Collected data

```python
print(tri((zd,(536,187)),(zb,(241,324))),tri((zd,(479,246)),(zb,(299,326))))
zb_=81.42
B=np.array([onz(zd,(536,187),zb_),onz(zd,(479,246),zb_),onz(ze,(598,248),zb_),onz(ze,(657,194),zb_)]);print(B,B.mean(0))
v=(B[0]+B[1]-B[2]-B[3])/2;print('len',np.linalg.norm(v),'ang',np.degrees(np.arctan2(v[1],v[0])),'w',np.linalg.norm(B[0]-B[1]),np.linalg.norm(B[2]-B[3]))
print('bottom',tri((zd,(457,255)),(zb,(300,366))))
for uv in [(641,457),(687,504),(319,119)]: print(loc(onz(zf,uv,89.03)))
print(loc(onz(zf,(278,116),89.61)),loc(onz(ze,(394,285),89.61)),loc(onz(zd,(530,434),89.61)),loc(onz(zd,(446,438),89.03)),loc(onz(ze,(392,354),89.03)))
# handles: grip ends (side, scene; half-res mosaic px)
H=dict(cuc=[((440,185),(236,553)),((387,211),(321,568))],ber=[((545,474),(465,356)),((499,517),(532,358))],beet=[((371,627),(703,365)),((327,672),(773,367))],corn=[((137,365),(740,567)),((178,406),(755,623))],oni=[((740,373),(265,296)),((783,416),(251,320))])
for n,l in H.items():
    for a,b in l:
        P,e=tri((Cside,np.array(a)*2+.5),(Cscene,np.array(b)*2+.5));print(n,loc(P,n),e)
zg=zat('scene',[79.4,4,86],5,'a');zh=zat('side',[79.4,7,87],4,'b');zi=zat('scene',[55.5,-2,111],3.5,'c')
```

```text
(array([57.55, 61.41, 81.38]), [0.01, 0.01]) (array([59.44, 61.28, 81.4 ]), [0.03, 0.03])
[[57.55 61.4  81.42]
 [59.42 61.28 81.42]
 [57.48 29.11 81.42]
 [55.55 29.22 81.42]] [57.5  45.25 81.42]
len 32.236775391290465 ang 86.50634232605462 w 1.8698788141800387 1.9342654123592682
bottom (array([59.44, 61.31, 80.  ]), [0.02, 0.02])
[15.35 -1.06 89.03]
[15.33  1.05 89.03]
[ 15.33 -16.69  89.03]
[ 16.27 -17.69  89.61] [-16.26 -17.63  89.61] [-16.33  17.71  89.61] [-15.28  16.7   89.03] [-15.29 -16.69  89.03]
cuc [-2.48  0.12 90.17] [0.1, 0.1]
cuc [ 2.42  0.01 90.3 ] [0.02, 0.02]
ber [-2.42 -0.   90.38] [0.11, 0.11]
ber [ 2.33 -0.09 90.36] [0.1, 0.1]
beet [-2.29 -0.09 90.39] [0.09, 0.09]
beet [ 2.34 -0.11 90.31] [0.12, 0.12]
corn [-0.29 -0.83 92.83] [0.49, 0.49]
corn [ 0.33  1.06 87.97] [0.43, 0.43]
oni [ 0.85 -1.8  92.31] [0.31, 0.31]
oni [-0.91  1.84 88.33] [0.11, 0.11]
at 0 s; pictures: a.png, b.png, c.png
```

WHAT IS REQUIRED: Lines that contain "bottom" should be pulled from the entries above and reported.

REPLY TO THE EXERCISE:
print('bottom',tri((zd,(457,255)),(zb,(300,366))))
bottom (array([59.44, 61.31, 80.  ]), [0.02, 0.02])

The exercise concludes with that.